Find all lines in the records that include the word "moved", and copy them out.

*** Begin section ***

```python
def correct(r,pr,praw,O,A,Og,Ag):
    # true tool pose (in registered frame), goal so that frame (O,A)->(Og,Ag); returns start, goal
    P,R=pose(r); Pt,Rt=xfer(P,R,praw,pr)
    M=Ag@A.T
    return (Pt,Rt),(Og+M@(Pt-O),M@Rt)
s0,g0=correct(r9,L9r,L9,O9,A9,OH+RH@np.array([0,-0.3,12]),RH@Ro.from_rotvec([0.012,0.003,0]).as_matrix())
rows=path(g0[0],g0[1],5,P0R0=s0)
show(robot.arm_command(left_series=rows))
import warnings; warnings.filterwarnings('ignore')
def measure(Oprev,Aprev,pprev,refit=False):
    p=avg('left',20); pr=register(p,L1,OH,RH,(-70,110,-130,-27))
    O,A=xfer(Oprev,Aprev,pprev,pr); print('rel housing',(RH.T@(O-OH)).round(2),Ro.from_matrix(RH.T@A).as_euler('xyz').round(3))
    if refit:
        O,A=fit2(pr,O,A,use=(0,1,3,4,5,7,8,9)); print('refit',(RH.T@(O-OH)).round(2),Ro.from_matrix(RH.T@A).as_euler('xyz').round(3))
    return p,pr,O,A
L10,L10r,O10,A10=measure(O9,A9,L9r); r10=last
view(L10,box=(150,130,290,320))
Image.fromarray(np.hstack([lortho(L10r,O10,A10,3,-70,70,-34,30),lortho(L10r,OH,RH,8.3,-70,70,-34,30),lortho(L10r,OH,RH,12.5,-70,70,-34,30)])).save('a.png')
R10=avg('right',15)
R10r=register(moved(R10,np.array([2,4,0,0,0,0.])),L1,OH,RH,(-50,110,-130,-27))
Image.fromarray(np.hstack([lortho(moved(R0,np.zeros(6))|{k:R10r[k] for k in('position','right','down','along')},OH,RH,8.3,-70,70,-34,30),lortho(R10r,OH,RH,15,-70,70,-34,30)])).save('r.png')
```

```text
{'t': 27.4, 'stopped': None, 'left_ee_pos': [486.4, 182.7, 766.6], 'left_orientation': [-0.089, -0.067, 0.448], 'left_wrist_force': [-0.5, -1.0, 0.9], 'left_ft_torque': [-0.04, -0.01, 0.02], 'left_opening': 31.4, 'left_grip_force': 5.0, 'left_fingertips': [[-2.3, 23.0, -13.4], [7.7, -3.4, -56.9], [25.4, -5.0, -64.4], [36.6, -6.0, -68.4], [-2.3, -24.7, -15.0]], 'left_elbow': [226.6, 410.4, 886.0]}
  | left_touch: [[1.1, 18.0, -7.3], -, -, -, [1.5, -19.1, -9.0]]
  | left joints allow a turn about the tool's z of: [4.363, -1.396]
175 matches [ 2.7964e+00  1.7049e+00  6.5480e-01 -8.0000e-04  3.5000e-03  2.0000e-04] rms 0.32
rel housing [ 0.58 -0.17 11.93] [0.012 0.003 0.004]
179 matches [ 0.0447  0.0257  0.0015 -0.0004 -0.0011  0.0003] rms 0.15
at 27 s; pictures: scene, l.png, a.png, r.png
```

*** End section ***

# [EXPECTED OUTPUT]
R10r=register(moved(R10,np.array([2,4,0,0,0,0.])),L1,OH,RH,(-50,110,-130,-27))
Image.fromarray(np.hstack([lortho(moved(R0,np.zeros(6))|{k:R10r[k] for k in('position','right','down','along')},OH,RH,8.3,-70,70,-34,30),lortho(R10r,OH,RH,15,-70,70,-34,30)])).save('r.png')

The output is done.